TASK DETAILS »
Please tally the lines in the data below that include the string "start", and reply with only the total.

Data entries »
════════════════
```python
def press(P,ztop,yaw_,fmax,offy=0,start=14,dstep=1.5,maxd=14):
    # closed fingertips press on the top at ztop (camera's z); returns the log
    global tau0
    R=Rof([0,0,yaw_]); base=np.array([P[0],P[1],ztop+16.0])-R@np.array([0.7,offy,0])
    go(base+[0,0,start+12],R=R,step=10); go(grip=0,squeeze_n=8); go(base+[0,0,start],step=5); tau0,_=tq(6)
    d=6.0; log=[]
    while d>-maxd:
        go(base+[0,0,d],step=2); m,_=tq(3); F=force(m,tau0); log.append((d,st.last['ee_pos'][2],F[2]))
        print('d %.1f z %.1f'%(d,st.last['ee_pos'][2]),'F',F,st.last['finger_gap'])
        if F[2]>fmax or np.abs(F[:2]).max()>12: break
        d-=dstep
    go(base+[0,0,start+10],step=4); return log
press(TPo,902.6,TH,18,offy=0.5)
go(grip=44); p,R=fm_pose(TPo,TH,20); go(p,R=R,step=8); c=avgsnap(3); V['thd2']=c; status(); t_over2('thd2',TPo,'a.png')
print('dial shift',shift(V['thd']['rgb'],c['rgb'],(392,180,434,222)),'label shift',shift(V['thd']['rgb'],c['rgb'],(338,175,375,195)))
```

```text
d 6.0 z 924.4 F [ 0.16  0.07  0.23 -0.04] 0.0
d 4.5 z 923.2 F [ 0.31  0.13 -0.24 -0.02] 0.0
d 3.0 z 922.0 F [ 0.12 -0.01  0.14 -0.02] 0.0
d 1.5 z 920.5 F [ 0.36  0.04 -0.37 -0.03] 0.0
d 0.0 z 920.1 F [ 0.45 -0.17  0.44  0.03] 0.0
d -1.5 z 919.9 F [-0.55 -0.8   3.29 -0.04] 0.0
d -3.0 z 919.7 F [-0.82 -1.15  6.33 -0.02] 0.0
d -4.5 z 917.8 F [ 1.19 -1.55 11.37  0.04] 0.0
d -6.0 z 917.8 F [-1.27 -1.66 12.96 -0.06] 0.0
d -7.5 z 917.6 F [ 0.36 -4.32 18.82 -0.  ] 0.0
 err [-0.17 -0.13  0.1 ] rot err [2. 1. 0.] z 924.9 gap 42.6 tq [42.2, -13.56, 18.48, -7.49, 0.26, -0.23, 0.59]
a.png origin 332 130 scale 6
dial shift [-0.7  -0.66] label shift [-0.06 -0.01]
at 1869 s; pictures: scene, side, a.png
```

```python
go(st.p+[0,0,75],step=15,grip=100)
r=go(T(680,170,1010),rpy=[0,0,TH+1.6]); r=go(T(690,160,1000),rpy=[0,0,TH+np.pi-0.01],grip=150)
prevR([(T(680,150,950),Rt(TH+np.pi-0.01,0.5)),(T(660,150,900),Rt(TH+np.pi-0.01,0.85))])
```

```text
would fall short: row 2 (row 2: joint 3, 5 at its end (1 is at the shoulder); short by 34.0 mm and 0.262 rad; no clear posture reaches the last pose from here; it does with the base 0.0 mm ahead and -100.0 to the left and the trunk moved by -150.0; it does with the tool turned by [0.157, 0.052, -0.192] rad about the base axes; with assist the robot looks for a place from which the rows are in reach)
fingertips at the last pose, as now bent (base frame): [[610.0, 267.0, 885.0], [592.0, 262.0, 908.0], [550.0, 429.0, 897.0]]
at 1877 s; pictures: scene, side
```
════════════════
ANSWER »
3